- Born: 5 June 1954 (age 72)
- Citizenship: French
- Occupations: Linguist, lexicographer

Academic background
- Education: IEP Paris (1977), INALCO (1978)

Academic work
- Discipline: Celtic linguistics
- Sub-discipline: Etymology, onomastics, toponymy, lexicography
- Institutions: CNRS
- Notable works: Dictionnaire de la langue gauloise (2001) Dictionnaire des thèmes nominaux du gaulois (2019–)

= Xavier Delamarre =

French linguist

Xavier Delamarre (/fr/; born 5 June 1954) is a French linguist and lexicographer. He is regarded as one of the world's foremost authorities on the Gaulish language.

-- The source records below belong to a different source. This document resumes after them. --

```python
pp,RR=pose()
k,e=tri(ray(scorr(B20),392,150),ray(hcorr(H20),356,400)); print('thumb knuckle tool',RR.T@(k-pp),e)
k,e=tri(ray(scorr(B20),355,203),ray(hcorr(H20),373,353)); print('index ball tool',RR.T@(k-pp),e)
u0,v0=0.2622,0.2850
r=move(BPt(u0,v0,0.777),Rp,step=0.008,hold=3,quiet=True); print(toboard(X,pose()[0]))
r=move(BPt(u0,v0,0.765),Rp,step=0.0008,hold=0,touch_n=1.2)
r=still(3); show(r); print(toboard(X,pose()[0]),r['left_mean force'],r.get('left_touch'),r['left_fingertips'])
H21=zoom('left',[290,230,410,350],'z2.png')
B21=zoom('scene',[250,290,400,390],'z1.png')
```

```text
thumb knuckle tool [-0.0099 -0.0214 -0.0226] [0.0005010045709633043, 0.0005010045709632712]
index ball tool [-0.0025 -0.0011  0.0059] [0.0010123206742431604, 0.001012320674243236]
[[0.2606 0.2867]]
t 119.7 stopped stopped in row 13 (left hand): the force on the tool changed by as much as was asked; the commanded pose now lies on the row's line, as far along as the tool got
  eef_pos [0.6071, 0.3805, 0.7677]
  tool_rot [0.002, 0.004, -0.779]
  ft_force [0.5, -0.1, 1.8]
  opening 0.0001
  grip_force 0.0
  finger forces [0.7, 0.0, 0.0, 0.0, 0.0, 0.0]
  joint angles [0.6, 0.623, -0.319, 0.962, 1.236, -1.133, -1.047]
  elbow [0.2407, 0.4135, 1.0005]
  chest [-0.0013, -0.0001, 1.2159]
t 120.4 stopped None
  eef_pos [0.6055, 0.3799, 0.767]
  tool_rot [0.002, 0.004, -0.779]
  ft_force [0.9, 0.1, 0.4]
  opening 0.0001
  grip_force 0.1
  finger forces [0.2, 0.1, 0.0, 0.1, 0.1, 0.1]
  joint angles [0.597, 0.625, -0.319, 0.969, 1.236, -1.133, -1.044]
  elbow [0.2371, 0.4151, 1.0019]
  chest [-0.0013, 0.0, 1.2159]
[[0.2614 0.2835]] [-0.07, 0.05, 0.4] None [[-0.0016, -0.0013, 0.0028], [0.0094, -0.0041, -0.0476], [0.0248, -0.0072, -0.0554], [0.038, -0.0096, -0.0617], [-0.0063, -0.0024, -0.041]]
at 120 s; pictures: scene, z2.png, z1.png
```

With linguist Romain Garnier, Delamarre is the co-publishing editor of Wékwos, a journal founded in 2014 and devoted to Indo-European comparative linguistics.

== Career ==
Born on 5 June 1954, Xavier Delamarre graduated from Sciences Po in 1977, then studied the Lithuanian language at INALCO. In 1984, he published Le Vocabulaire indo-européen, a lexicon of Proto-Indo-European words. In 2001, Delamarre published an influential etymological dictionary of the Gaulish language entitled Dictionnaire de la langue gauloise. A second enlarged edition was issued in 2003.

Alongside his research in Indo-European and Celtic linguistics, Delamarre followed a career of diplomat from 1984 to 2014. He worked for the French diplomatic post in Helsinki (1984–86), then in Harare (1989–92), Vilnius (1992–97), Osaka (1997–98), and Ljubljana (1998–2000). From 2004 to 2006, Delamarre served as first counsellor at the French embassy in Helsinki, then as special adviser for international cooperation to the Secretary-General of the French government from 2008 to 2014. He retired from diplomatic duties in 2014 to focus on linguistic studies.

Since 2019, Delamarre has been an associate researcher for the CNRS-PSL AOrOc laboratory (Archéologie & Philologie d'Orient et d'Occident). Along with Pierre-Yves Lambert, he is also the co-administrator of Thesaurus Paleo-Celticus, a CNRS project launched in 2019 and aiming to update and replace Alfred Holder's Alt-celtischer Sprachschatz (1913).

== Works ==
- "Le Vocabulaire indo-européen: lexique étymologique thématique" (1984)
- "Dictionnaire de la langue gauloise: Une approche linguistique du vieux-celtique continental" (2003)
- "Noms de personnes celtiques dans l'épigraphie classique. Nomina Celtica Antiqua selecta Inscriptionum" (2007)
- "Noms de lieux celtiques de l'Europe ancienne. -500 – +500. Dictionnaire" (2012)
- "Les Noms des Gaulois. Studies in Old Celtic Names" (2017)
- "Une Généalogie des Mots. De l'Indo-Européen au Français : Introduction à l'étymologie lointaine" (2019)
- "Dictionnaire des thèmes nominaux du gaulois. Ab-/Iχs(o)-" (2019)
- "Dictionnaire des thèmes nominaux du gaulois. Lab-/Xantus" (2023)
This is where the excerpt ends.